The Physical Therapist According to the American Physical Therapy Association
Physical therapists (PTs) are health care professionals who diagnose and treat people of all ages who have medical problems or other health-related conditions that limit their ability to move and perform functional activities in their daily lives.
PTs also help prevent conditions associated with loss of mobility through fitness and wellness programs that achieve healthy and active lifestyles.
PTs examine individuals and develop plans using treatment techniques that promote the ability to move, reduce pain, restore function, and prevent disabilities. They provide care in hospitals, outpatient clinics, home health, nursing homes, schools, sports facilities, and more.
Care provided by a physical therapist will begin with an examination and clinical evaluation.
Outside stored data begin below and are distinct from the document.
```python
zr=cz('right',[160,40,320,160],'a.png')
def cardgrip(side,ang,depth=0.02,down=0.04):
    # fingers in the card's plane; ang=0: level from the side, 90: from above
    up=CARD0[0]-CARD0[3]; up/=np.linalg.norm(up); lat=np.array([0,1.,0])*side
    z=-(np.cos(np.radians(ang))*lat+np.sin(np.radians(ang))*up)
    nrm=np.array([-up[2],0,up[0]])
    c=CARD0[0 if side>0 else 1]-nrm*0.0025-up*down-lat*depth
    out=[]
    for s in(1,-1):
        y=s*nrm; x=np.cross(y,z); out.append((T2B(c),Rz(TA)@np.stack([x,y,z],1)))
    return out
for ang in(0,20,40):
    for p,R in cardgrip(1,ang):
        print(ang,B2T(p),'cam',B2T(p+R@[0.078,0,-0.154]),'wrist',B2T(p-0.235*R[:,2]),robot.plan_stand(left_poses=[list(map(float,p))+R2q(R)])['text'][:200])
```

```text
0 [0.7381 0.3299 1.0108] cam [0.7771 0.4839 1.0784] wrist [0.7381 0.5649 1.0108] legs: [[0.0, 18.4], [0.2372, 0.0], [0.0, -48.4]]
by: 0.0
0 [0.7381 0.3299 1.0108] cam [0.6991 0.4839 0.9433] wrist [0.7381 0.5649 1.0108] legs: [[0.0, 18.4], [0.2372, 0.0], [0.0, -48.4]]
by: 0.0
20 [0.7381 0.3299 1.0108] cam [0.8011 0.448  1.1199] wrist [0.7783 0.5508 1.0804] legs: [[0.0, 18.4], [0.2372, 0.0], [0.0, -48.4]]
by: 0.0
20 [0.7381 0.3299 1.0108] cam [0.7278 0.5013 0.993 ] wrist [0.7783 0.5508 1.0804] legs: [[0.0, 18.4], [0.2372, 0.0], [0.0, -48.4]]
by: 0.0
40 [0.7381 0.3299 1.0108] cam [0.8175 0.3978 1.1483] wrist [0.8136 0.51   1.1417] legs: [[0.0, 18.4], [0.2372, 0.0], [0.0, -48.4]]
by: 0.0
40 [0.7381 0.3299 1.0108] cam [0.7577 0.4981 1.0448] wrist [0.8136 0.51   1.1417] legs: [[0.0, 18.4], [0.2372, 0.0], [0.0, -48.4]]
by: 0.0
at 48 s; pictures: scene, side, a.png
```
The physical therapist will design an individualized plan of care which may include interventions such as therapeutic exercise; functional training in self-care and home management (including activities of daily living) and in community and work integration or reintegration; manual therapy, such as mobilization and manipulation; uses of devices and equipment, such as assistive, adaptive, orthotic, or prosthetic devices; electrotherapeutic modalities, physical agents, and mechanical modalities, such as ultrasound and electrical stimulation.
A PT must have a graduate degree from an accredited physical therapist education program before taking a national licensure examination from the state in which he or she practices. Most programs in the US are now at a Doctorate level.